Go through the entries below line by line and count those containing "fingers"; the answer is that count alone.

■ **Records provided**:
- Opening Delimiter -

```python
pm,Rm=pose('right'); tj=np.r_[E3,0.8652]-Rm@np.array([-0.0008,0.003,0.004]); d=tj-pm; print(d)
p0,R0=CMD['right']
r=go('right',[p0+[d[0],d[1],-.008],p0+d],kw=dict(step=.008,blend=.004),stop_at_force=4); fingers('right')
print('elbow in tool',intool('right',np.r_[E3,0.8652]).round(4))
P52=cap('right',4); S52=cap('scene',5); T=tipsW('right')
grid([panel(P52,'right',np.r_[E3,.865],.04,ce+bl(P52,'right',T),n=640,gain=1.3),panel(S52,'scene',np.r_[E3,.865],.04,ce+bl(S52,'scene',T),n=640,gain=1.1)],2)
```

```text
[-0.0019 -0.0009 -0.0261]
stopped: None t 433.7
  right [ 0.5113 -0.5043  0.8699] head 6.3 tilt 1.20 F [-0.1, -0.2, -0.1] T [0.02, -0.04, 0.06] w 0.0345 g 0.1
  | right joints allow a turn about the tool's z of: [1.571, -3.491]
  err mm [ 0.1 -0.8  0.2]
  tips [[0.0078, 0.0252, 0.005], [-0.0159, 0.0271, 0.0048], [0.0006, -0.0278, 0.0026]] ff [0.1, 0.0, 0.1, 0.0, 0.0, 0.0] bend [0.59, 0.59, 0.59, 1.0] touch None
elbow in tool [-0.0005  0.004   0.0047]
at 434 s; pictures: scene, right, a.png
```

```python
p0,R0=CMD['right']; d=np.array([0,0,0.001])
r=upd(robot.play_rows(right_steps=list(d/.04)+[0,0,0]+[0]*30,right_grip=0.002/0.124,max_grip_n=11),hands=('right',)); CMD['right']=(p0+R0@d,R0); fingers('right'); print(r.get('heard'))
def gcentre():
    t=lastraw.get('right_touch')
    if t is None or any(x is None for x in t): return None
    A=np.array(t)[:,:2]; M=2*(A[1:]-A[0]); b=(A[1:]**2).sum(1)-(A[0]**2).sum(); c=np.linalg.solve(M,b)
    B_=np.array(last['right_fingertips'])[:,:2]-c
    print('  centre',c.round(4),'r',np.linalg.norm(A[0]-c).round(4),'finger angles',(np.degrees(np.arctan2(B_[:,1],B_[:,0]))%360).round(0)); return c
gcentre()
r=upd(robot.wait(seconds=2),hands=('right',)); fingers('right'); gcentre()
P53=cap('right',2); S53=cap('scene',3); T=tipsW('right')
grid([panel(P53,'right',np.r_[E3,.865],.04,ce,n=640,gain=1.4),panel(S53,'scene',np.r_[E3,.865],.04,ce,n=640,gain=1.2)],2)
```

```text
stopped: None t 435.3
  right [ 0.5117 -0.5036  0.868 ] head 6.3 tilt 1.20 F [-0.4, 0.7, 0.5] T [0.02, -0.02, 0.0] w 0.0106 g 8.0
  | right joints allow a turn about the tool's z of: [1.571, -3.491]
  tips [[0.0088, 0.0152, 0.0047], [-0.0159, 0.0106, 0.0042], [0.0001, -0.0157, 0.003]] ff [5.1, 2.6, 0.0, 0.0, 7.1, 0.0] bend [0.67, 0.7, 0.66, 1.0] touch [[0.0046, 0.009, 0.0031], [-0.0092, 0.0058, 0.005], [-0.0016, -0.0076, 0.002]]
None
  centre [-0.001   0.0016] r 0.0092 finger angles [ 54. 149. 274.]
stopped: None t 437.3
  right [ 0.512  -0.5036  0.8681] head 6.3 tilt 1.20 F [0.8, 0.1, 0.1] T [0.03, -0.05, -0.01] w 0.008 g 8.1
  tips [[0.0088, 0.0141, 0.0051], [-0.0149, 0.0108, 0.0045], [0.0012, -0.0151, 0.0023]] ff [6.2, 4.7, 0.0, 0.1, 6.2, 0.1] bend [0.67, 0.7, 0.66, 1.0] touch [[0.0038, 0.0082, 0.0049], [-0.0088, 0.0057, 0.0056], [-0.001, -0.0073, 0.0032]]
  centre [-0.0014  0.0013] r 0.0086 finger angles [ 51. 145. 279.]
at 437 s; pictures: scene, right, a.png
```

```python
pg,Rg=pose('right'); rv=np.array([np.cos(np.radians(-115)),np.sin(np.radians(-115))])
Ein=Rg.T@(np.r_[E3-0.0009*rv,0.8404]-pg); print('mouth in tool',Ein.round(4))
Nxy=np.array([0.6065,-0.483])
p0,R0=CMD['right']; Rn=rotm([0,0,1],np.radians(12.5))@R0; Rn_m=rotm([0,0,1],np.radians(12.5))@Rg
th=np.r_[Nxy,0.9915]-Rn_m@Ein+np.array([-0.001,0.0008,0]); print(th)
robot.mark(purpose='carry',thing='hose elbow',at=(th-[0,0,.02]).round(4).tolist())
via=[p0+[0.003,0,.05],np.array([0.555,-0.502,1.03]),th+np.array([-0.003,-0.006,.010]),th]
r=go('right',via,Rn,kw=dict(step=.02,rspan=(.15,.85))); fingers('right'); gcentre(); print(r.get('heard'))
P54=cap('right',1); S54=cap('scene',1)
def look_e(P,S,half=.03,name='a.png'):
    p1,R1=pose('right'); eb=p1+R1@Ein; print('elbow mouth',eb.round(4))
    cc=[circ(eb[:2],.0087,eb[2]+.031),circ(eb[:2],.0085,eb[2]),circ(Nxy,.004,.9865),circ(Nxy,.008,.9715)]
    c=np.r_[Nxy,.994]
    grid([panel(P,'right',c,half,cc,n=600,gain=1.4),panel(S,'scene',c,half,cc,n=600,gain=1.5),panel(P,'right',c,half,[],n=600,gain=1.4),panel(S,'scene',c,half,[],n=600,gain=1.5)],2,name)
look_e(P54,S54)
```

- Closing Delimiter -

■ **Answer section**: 4